The Woman Question in the end is not the question of women. It is not we who are the problem and it is not our needs which are the mystery. From our subjective perspective (denied by centuries of masculinist "science" and analysis), the Woman Question becomes the question of how shall we all—women and children and men—organize our lives together. This is a question which has no answer in the marketplace or among the throng of experts who sell their wisdom there. And this is the only question.
There are clues to the answer in the distant past, in a gynocentric era that linked woman's nurturance to a tradition of skill, caring to craft. There are the outlines of a solution in the contours of the industrial era, with its promise of a collective strength and knowledge surpassing all past human efforts to provide for human needs. And there are impulses toward the truth in each one of us. In our very confusion, in our legacy of repressed energy and half-forgotten wisdom, lies the understanding that it is not we who must change but the social order which marginalized women in the first place and with us all "human values."

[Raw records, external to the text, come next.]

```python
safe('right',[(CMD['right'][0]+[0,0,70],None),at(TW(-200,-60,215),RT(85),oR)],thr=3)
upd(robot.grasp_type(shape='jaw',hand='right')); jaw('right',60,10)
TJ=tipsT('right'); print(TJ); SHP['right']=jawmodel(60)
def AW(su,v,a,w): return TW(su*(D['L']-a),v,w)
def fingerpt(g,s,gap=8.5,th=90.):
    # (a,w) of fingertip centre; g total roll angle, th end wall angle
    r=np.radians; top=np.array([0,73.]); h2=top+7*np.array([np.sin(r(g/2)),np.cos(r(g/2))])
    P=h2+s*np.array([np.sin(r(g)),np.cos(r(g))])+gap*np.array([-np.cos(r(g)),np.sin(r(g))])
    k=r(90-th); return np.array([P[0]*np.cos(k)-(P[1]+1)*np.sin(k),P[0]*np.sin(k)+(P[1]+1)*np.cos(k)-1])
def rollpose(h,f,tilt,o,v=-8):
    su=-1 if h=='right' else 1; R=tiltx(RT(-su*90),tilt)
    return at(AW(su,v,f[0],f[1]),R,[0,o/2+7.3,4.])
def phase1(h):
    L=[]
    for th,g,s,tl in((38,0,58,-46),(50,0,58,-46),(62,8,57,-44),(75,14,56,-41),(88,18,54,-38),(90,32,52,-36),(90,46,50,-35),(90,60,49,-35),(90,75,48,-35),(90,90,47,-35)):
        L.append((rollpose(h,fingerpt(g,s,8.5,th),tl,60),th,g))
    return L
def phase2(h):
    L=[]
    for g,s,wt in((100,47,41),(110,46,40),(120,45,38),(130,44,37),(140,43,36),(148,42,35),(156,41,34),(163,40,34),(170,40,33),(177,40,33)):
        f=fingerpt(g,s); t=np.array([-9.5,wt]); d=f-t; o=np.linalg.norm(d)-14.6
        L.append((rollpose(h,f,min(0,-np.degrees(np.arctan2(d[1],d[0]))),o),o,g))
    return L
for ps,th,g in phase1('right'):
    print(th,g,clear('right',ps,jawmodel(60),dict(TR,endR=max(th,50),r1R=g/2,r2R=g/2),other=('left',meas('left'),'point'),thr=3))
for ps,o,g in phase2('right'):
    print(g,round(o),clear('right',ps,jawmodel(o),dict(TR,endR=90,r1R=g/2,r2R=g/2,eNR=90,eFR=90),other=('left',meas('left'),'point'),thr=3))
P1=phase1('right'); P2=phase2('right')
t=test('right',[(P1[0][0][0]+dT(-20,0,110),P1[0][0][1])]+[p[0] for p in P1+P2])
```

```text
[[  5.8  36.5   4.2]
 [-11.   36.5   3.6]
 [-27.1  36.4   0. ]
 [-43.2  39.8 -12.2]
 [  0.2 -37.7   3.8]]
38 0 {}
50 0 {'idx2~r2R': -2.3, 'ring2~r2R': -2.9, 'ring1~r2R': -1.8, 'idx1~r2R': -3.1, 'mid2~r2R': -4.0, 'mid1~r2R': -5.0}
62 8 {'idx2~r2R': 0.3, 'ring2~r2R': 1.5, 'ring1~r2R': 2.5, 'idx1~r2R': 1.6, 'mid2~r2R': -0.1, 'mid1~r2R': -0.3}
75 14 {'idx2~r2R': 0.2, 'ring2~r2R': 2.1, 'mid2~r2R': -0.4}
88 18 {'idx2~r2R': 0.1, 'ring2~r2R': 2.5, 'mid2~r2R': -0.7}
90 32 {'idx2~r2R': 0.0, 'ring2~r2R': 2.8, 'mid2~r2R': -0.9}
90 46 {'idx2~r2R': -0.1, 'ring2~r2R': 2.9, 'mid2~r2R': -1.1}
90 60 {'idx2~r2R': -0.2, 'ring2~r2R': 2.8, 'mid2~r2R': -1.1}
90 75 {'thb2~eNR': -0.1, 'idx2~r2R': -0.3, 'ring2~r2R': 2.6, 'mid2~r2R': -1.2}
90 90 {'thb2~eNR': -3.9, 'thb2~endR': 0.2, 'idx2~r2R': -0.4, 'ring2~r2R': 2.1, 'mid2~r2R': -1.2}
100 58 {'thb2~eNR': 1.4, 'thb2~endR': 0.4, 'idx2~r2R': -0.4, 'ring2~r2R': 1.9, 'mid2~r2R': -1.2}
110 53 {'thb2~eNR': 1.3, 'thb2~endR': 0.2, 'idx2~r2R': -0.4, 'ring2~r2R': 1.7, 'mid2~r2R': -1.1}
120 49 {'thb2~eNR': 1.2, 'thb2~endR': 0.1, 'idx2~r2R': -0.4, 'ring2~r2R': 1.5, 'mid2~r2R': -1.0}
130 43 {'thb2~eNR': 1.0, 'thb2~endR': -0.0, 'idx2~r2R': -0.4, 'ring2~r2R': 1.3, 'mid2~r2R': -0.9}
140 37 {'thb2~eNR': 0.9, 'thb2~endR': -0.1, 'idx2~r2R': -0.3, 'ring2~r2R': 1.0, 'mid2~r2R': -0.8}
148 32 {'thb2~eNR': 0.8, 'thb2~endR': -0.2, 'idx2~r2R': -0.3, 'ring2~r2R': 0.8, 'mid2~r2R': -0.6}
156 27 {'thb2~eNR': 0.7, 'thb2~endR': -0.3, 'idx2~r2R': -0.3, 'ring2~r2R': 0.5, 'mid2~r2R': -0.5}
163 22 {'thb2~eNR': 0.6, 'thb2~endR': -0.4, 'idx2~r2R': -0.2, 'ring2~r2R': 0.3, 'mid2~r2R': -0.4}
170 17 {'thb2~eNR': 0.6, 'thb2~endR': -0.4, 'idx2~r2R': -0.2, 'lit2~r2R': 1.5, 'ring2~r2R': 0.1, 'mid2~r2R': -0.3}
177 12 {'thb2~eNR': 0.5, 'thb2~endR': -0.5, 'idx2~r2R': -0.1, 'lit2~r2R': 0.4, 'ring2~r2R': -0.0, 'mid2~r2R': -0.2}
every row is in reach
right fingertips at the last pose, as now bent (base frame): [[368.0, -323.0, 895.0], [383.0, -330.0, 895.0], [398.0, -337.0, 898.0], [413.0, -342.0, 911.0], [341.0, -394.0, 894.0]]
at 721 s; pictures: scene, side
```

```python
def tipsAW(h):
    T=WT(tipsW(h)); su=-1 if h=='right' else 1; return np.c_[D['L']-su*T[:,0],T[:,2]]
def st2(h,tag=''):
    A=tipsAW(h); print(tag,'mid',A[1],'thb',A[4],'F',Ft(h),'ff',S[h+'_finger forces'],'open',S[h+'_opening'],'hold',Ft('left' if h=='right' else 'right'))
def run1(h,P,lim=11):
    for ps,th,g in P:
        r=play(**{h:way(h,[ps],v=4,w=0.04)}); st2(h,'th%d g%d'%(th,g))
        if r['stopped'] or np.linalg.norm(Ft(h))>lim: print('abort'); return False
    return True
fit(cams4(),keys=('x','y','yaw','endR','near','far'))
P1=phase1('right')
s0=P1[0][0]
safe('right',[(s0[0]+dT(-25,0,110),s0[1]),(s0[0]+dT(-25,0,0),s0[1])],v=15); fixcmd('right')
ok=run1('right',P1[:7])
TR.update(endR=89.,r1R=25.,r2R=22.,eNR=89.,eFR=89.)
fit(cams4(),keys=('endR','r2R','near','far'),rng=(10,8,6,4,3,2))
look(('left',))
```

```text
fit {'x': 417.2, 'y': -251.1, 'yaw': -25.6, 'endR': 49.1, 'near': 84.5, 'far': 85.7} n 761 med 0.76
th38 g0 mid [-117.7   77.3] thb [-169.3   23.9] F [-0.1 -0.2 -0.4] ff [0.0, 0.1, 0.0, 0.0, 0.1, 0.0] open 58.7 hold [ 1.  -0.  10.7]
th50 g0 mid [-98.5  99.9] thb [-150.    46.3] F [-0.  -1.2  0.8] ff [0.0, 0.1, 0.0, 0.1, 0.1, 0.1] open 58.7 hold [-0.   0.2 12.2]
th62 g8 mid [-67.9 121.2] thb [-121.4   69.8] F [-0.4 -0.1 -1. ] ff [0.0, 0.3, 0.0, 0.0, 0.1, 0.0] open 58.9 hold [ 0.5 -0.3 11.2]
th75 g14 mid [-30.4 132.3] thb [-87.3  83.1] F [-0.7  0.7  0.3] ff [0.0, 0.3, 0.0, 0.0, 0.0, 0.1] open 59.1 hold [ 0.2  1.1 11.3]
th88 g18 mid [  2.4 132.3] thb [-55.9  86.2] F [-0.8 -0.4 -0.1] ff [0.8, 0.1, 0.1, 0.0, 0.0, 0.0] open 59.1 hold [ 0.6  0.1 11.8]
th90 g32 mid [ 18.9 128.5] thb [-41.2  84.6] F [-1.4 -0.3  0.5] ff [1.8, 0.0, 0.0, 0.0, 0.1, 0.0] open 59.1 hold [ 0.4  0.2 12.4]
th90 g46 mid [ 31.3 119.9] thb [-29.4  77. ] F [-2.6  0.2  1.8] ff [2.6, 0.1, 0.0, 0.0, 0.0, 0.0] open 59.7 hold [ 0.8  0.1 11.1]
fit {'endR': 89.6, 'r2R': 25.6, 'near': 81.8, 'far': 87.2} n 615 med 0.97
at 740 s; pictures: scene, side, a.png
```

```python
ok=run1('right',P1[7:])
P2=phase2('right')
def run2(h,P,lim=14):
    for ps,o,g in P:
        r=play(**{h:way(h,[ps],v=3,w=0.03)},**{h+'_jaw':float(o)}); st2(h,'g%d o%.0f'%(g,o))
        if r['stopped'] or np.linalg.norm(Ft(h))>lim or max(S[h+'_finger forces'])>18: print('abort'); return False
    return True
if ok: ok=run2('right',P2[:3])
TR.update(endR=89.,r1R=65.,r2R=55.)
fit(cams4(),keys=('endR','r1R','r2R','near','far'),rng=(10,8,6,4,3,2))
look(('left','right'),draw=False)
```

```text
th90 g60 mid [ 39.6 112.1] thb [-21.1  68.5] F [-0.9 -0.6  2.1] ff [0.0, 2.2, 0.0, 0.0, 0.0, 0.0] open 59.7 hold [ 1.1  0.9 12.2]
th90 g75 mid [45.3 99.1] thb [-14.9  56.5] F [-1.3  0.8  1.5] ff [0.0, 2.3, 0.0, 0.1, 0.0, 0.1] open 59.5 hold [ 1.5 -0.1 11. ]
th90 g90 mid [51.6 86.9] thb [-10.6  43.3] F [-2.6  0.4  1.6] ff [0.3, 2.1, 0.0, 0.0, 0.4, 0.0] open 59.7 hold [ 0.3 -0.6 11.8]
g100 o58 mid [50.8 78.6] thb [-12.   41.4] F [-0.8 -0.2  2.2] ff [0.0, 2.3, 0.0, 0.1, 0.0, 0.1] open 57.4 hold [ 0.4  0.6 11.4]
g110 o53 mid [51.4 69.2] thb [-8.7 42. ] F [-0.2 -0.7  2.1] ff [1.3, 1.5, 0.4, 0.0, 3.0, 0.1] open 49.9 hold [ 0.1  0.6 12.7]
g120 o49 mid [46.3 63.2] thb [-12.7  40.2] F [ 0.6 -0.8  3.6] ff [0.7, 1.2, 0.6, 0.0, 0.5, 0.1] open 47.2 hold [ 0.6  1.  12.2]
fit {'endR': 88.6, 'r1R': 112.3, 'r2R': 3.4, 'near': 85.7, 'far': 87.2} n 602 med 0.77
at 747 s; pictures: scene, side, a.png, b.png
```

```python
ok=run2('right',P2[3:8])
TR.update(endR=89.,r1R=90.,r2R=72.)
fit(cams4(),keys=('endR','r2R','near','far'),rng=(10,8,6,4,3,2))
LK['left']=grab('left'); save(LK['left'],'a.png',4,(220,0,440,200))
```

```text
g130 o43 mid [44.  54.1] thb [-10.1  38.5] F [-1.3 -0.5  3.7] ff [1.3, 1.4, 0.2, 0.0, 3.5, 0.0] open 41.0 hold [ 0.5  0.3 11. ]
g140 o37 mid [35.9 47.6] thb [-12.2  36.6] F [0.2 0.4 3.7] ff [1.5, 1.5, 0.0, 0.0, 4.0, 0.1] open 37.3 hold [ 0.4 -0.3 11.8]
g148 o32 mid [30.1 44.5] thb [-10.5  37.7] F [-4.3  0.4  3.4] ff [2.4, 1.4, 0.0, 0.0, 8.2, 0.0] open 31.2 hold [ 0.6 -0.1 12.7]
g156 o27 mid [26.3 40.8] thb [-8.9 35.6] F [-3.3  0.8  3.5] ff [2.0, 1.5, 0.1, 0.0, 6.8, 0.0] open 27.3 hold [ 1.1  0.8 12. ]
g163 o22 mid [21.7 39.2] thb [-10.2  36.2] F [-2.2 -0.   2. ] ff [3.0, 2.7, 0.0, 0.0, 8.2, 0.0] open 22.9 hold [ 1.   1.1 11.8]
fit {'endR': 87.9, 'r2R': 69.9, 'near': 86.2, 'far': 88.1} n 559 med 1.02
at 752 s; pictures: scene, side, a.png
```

The romantic/rationalist alternative is no longer acceptable: we refuse to remain on the margins of society, and we refuse to enter that society on its terms. If we reject these alternatives, then the challenge is to frame a moral outlook which proceeds from women's needs and experiences but which cannot be trivialized, sentimentalized, or domesticated. A synthesis which transcends both the rationalist and romanticist poles must necessarily challenge the masculinist social order itself. It must insist that the human values that women were assigned to preserve expand out of the confines of private life and become the organizing principles of society. This is the vision that is implicit in feminism—a society that is organized around human needs: a society in which child raising is not dismissed as each woman's individual problem, but in which the nurturance and well-being of all children is a transcendent public priority . . . a society in which healing is not a commodity distributed according to the dictates of profit but is integral to the network of community life . . . in which wisdom about daily life is not hoarded by "experts" or doled out as a commodity but is drawn from the experience of all people and freely shared among them.
This is the most radical vision but there are no human alternatives. The Market, with its financial abstractions, deformed science, and obsession with dead things—must be pushed back to the margins. And the "womanly" values of community and caring must rise to the center as the only human principles.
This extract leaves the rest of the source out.